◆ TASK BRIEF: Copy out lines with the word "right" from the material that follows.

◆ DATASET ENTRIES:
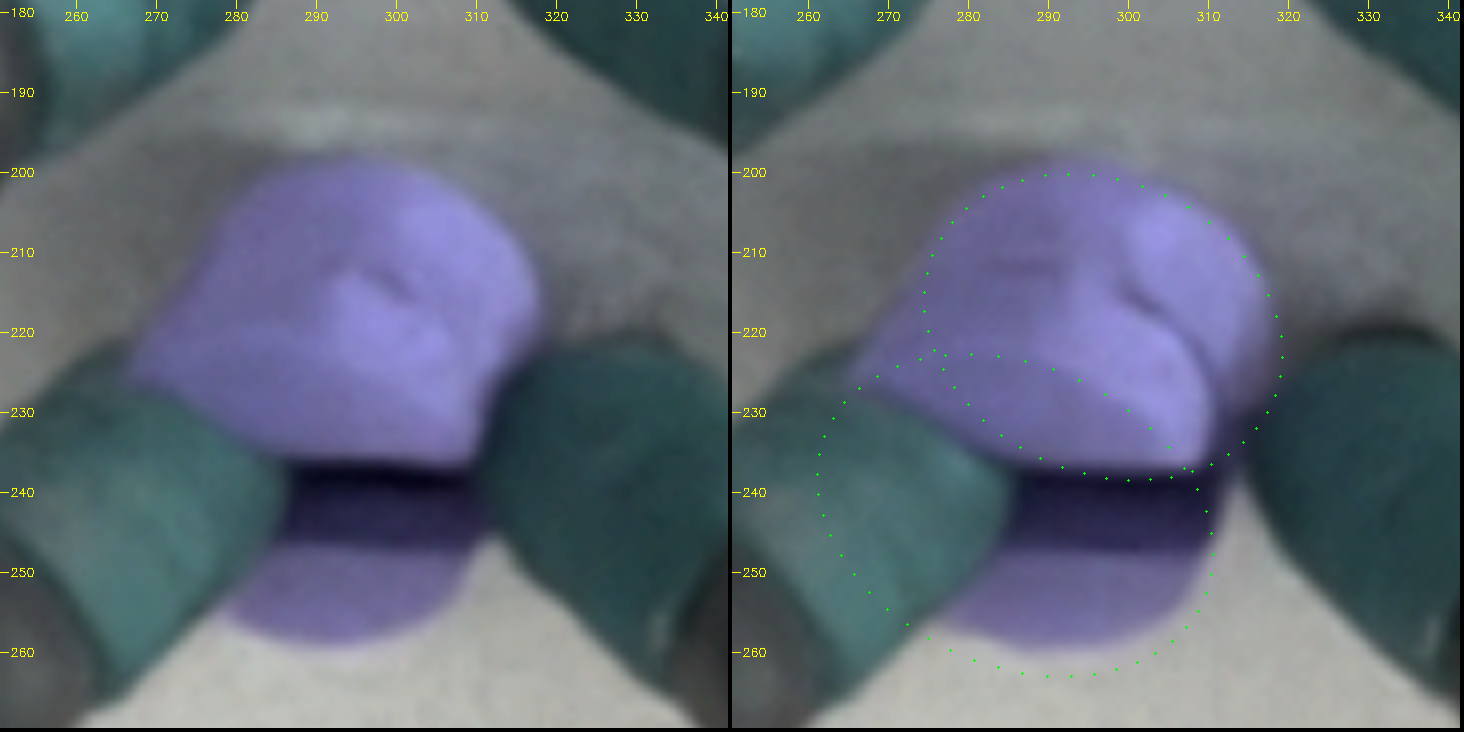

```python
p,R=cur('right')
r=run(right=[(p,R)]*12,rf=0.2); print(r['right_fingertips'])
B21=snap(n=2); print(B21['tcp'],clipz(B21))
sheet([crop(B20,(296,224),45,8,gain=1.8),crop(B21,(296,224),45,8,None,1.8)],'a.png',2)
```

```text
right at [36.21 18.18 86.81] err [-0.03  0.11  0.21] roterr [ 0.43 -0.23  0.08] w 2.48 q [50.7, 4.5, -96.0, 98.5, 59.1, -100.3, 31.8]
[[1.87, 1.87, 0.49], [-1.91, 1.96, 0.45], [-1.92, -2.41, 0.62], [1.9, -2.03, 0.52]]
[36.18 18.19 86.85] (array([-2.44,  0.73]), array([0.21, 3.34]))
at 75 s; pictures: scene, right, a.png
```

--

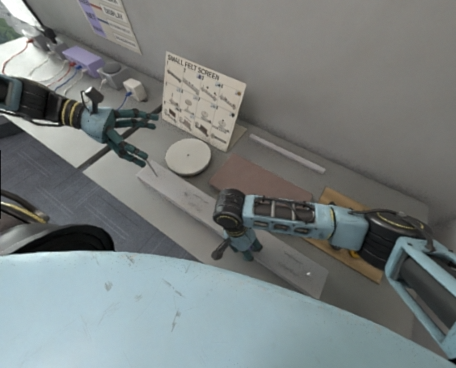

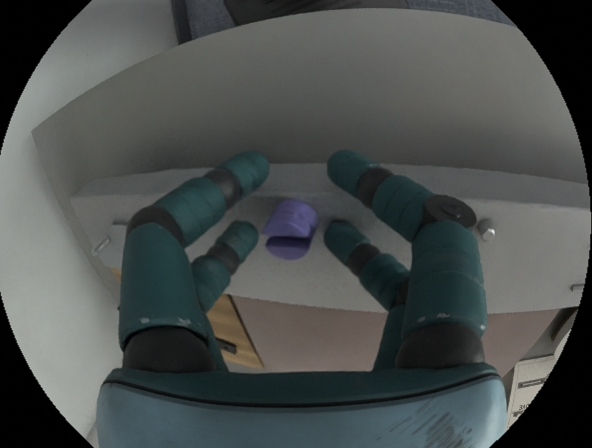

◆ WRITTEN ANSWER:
p,R=cur('right')
r=run(right=[(p,R)]*12,rf=0.2); print(r['right_fingertips'])
right at [36.21 18.18 86.81] err [-0.03  0.11  0.21] roterr [ 0.43 -0.23  0.08] w 2.48 q [50.7, 4.5, -96.0, 98.5, 59.1, -100.3, 31.8]
at 75 s; pictures: scene, right, a.png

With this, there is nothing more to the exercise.